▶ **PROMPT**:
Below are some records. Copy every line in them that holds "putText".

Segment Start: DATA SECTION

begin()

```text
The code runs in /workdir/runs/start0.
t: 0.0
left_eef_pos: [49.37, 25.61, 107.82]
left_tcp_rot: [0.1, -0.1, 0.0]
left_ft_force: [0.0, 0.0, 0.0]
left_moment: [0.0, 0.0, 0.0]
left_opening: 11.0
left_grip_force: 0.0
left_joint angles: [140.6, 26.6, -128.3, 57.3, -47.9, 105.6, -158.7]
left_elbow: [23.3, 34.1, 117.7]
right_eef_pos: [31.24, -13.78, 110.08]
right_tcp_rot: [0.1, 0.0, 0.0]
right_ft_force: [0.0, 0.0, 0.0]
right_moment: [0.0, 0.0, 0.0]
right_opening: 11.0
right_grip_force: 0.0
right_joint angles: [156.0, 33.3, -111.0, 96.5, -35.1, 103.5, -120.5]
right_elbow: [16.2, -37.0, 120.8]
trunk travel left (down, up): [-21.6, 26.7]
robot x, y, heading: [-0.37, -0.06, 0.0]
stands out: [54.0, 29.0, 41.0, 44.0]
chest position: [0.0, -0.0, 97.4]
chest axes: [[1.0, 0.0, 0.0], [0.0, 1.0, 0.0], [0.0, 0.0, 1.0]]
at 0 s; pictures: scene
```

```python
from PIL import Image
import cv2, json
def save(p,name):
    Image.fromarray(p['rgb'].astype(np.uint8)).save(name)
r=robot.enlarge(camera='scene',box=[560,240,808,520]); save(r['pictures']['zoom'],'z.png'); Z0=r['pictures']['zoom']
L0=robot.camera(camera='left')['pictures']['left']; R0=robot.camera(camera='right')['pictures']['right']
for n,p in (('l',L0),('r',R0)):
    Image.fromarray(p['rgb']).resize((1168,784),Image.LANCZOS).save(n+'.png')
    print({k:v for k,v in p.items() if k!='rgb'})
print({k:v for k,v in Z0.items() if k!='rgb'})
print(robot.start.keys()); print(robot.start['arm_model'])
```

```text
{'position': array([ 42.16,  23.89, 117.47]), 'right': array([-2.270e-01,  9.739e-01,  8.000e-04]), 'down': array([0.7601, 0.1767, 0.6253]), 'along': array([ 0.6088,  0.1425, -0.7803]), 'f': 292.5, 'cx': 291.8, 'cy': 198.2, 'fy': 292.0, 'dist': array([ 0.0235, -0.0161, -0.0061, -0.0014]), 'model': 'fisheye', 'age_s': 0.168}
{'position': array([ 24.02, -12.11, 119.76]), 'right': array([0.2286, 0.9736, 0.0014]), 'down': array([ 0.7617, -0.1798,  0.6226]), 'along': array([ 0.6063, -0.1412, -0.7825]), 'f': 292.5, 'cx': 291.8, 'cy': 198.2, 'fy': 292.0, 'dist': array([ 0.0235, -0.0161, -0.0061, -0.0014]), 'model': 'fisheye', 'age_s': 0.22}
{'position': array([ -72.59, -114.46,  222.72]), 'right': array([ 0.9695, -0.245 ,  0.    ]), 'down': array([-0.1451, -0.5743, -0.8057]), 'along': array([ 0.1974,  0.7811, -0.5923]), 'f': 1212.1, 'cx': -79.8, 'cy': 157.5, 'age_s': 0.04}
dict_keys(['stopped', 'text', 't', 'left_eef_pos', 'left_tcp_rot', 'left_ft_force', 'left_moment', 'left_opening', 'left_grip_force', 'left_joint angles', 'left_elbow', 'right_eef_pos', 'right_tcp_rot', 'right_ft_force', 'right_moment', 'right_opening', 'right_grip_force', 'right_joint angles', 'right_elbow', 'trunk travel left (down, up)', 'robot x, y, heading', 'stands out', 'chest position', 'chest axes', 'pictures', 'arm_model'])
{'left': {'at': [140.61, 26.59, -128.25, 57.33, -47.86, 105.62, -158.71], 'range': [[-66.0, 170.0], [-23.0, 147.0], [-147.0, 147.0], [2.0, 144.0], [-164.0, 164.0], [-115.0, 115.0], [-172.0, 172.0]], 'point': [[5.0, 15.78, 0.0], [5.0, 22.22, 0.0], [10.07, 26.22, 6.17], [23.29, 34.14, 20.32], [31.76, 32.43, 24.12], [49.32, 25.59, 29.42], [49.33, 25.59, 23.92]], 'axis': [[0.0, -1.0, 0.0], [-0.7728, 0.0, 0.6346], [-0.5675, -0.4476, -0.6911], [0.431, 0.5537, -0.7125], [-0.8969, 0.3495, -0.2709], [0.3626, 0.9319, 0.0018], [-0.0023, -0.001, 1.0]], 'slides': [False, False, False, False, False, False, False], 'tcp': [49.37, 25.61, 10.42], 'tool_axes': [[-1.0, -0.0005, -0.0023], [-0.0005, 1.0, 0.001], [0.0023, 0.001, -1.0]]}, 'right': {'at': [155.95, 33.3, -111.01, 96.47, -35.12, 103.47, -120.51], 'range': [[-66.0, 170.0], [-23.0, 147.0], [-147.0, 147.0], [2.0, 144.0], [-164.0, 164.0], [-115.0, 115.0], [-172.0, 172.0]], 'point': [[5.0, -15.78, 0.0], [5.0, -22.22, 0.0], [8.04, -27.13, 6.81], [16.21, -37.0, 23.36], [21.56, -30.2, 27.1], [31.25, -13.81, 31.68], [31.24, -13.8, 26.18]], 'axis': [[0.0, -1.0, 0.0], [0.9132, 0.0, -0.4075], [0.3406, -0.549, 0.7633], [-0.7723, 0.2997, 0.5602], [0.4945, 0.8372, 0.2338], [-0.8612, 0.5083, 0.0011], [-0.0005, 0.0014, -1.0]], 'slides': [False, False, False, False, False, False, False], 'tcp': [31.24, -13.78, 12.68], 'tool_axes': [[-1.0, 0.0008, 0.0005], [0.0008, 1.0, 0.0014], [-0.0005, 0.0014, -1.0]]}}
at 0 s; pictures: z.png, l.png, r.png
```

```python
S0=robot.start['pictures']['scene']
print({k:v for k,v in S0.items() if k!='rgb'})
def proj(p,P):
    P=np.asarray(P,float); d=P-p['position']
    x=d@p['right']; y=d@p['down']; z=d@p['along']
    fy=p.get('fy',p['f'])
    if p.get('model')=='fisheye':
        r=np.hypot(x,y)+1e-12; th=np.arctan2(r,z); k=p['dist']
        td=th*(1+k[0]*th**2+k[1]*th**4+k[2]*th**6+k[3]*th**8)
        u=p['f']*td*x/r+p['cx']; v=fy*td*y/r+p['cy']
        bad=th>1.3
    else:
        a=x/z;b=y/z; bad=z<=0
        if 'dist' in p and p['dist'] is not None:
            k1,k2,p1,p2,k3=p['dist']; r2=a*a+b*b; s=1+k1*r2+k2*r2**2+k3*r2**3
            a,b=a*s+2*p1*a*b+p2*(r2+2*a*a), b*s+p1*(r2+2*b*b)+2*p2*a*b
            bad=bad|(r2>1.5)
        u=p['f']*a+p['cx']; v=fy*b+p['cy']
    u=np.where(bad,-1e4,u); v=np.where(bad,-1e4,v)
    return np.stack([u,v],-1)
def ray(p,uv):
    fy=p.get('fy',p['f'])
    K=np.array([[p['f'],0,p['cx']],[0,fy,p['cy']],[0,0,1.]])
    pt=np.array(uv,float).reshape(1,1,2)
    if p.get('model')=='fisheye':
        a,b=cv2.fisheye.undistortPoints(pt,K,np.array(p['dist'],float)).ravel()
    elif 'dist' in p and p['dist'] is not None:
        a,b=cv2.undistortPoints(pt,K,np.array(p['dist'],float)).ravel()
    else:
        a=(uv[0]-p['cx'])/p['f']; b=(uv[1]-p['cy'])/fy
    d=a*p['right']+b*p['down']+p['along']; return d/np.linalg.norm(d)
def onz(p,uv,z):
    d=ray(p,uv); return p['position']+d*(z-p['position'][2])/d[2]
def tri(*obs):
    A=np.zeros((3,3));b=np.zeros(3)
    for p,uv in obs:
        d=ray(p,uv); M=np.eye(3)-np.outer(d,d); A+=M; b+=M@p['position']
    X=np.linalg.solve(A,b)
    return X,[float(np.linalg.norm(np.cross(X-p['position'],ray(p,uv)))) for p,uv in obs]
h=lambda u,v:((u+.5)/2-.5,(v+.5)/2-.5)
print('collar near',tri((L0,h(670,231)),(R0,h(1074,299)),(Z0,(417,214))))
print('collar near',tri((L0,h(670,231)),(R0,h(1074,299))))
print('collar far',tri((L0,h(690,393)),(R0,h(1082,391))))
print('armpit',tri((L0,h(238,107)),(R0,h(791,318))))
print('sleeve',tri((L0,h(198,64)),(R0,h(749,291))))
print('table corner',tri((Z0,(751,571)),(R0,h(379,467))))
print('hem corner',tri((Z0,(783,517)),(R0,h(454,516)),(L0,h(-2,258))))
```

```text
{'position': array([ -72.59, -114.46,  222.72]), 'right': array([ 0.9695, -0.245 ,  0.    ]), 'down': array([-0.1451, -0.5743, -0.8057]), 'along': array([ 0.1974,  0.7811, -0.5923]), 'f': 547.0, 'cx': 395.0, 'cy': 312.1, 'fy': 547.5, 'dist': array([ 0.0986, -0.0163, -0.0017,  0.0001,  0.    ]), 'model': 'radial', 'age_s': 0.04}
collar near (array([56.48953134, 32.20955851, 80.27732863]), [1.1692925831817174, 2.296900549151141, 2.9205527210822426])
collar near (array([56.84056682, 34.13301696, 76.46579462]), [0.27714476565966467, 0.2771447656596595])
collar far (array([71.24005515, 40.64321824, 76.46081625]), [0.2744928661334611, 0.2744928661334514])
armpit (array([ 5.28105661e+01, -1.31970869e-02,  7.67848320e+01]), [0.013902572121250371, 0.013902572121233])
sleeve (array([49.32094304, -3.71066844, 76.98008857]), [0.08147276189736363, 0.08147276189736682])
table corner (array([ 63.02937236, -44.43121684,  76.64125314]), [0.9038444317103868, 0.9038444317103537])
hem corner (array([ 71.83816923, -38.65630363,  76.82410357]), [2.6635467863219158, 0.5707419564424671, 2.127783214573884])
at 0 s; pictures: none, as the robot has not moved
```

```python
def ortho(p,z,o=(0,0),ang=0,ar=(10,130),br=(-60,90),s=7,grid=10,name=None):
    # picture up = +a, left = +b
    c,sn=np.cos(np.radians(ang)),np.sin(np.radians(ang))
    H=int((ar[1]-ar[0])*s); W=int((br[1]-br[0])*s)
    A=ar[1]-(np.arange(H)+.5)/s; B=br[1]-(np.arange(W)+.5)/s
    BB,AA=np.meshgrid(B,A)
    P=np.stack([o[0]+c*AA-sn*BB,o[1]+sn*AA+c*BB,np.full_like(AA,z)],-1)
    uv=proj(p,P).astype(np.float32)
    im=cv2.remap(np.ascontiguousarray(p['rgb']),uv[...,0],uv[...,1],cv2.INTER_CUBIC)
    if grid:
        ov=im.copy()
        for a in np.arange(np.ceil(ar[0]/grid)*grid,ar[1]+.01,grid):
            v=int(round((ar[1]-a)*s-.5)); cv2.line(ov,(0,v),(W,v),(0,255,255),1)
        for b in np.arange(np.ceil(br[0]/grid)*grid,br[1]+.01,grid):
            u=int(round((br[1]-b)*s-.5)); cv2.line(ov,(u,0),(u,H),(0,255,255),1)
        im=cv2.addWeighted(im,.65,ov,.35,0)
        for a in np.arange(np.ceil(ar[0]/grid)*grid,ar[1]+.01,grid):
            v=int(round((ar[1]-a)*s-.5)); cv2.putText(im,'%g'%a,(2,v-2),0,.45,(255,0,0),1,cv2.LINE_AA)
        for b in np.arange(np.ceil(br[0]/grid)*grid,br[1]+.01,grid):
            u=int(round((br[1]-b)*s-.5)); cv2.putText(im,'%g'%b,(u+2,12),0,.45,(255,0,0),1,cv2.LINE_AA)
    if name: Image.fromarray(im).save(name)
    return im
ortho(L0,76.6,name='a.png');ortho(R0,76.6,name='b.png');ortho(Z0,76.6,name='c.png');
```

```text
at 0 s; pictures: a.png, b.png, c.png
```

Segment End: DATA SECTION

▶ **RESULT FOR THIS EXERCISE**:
            v=int(round((ar[1]-a)*s-.5)); cv2.putText(im,'%g'%a,(2,v-2),0,.45,(255,0,0),1,cv2.LINE_AA)
            u=int(round((br[1]-b)*s-.5)); cv2.putText(im,'%g'%b,(u+2,12),0,.45,(255,0,0),1,cv2.LINE_AA)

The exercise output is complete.